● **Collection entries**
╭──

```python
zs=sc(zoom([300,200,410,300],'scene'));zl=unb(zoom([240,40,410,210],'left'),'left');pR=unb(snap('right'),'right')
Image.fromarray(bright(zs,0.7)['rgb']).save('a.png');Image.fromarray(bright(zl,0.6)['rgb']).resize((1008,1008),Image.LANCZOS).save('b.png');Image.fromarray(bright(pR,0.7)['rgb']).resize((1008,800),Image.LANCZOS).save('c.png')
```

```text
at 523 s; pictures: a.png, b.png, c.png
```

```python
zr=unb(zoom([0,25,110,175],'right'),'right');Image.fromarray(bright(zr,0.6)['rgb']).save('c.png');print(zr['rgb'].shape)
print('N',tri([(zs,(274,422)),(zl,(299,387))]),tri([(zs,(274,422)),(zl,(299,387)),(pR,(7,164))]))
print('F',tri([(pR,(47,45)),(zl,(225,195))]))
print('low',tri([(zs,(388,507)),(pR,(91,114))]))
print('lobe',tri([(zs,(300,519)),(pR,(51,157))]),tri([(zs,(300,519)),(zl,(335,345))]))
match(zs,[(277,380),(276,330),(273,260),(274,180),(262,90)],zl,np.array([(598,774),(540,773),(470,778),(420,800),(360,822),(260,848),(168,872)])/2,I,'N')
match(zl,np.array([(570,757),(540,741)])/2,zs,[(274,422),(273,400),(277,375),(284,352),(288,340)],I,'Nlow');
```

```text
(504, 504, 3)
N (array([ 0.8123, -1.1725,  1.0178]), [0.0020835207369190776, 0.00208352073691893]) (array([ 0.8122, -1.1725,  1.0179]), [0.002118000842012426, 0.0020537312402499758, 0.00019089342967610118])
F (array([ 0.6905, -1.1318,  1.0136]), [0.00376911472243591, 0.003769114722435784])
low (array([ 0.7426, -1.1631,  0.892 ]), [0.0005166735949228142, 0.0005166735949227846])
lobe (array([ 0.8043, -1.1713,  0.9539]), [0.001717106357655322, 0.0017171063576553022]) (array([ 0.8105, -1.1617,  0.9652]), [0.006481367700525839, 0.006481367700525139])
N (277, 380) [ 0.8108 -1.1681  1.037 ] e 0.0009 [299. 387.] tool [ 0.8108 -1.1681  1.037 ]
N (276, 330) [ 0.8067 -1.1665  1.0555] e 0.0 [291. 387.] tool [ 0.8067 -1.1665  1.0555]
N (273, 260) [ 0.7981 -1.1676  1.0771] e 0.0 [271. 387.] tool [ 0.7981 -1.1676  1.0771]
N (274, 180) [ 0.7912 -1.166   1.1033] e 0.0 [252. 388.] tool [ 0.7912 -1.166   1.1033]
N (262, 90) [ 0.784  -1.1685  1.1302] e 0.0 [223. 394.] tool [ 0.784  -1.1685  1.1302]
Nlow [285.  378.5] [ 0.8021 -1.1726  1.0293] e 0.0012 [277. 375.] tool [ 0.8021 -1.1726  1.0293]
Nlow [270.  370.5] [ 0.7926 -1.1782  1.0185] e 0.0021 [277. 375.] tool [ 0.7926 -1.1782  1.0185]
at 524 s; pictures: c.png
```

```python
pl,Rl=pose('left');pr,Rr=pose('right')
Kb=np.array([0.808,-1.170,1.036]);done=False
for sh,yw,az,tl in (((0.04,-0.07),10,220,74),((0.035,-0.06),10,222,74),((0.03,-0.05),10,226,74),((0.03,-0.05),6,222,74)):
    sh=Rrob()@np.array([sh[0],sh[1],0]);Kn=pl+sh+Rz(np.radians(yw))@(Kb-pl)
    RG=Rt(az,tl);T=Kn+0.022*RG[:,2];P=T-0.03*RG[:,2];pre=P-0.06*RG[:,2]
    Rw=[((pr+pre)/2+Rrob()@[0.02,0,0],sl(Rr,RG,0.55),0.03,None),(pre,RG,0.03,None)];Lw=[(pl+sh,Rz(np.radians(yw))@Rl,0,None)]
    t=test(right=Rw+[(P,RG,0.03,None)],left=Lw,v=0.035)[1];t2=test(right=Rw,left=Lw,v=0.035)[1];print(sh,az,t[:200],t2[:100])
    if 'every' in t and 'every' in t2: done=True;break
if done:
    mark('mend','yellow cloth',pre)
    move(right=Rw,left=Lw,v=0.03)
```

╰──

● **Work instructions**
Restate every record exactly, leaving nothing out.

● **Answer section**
```python
zs=sc(zoom([300,200,410,300],'scene'));zl=unb(zoom([240,40,410,210],'left'),'left');pR=unb(snap('right'),'right')
Image.fromarray(bright(zs,0.7)['rgb']).save('a.png');Image.fromarray(bright(zl,0.6)['rgb']).resize((1008,1008),Image.LANCZOS).save('b.png');Image.fromarray(bright(pR,0.7)['rgb']).resize((1008,800),Image.LANCZOS).save('c.png')
```

```text
at 523 s; pictures: a.png, b.png, c.png
```

```python
zr=unb(zoom([0,25,110,175],'right'),'right');Image.fromarray(bright(zr,0.6)['rgb']).save('c.png');print(zr['rgb'].shape)
print('N',tri([(zs,(274,422)),(zl,(299,387))]),tri([(zs,(274,422)),(zl,(299,387)),(pR,(7,164))]))
print('F',tri([(pR,(47,45)),(zl,(225,195))]))
print('low',tri([(zs,(388,507)),(pR,(91,114))]))
print('lobe',tri([(zs,(300,519)),(pR,(51,157))]),tri([(zs,(300,519)),(zl,(335,345))]))
match(zs,[(277,380),(276,330),(273,260),(274,180),(262,90)],zl,np.array([(598,774),(540,773),(470,778),(420,800),(360,822),(260,848),(168,872)])/2,I,'N')
match(zl,np.array([(570,757),(540,741)])/2,zs,[(274,422),(273,400),(277,375),(284,352),(288,340)],I,'Nlow');
```

```text
(504, 504, 3)
N (array([ 0.8123, -1.1725,  1.0178]), [0.0020835207369190776, 0.00208352073691893]) (array([ 0.8122, -1.1725,  1.0179]), [0.002118000842012426, 0.0020537312402499758, 0.00019089342967610118])
F (array([ 0.6905, -1.1318,  1.0136]), [0.00376911472243591, 0.003769114722435784])
low (array([ 0.7426, -1.1631,  0.892 ]), [0.0005166735949228142, 0.0005166735949227846])
lobe (array([ 0.8043, -1.1713,  0.9539]), [0.001717106357655322, 0.0017171063576553022]) (array([ 0.8105, -1.1617,  0.9652]), [0.006481367700525839, 0.006481367700525139])
N (277, 380) [ 0.8108 -1.1681  1.037 ] e 0.0009 [299. 387.] tool [ 0.8108 -1.1681  1.037 ]
N (276, 330) [ 0.8067 -1.1665  1.0555] e 0.0 [291. 387.] tool [ 0.8067 -1.1665  1.0555]
N (273, 260) [ 0.7981 -1.1676  1.0771] e 0.0 [271. 387.] tool [ 0.7981 -1.1676  1.0771]
N (274, 180) [ 0.7912 -1.166   1.1033] e 0.0 [252. 388.] tool [ 0.7912 -1.166   1.1033]
N (262, 90) [ 0.784  -1.1685  1.1302] e 0.0 [223. 394.] tool [ 0.784  -1.1685  1.1302]
Nlow [285.  378.5] [ 0.8021 -1.1726  1.0293] e 0.0012 [277. 375.] tool [ 0.8021 -1.1726  1.0293]
Nlow [270.  370.5] [ 0.7926 -1.1782  1.0185] e 0.0021 [277. 375.] tool [ 0.7926 -1.1782  1.0185]
at 524 s; pictures: c.png
```

```python
pl,Rl=pose('left');pr,Rr=pose('right')
Kb=np.array([0.808,-1.170,1.036]);done=False
for sh,yw,az,tl in (((0.04,-0.07),10,220,74),((0.035,-0.06),10,222,74),((0.03,-0.05),10,226,74),((0.03,-0.05),6,222,74)):
    sh=Rrob()@np.array([sh[0],sh[1],0]);Kn=pl+sh+Rz(np.radians(yw))@(Kb-pl)
    RG=Rt(az,tl);T=Kn+0.022*RG[:,2];P=T-0.03*RG[:,2];pre=P-0.06*RG[:,2]
    Rw=[((pr+pre)/2+Rrob()@[0.02,0,0],sl(Rr,RG,0.55),0.03,None),(pre,RG,0.03,None)];Lw=[(pl+sh,Rz(np.radians(yw))@Rl,0,None)]
    t=test(right=Rw+[(P,RG,0.03,None)],left=Lw,v=0.035)[1];t2=test(right=Rw,left=Lw,v=0.035)[1];print(sh,az,t[:200],t2[:100])
    if 'every' in t and 'every' in t2: done=True;break
if done:
    mark('mend','yellow cloth',pre)
    move(right=Rw,left=Lw,v=0.03)
```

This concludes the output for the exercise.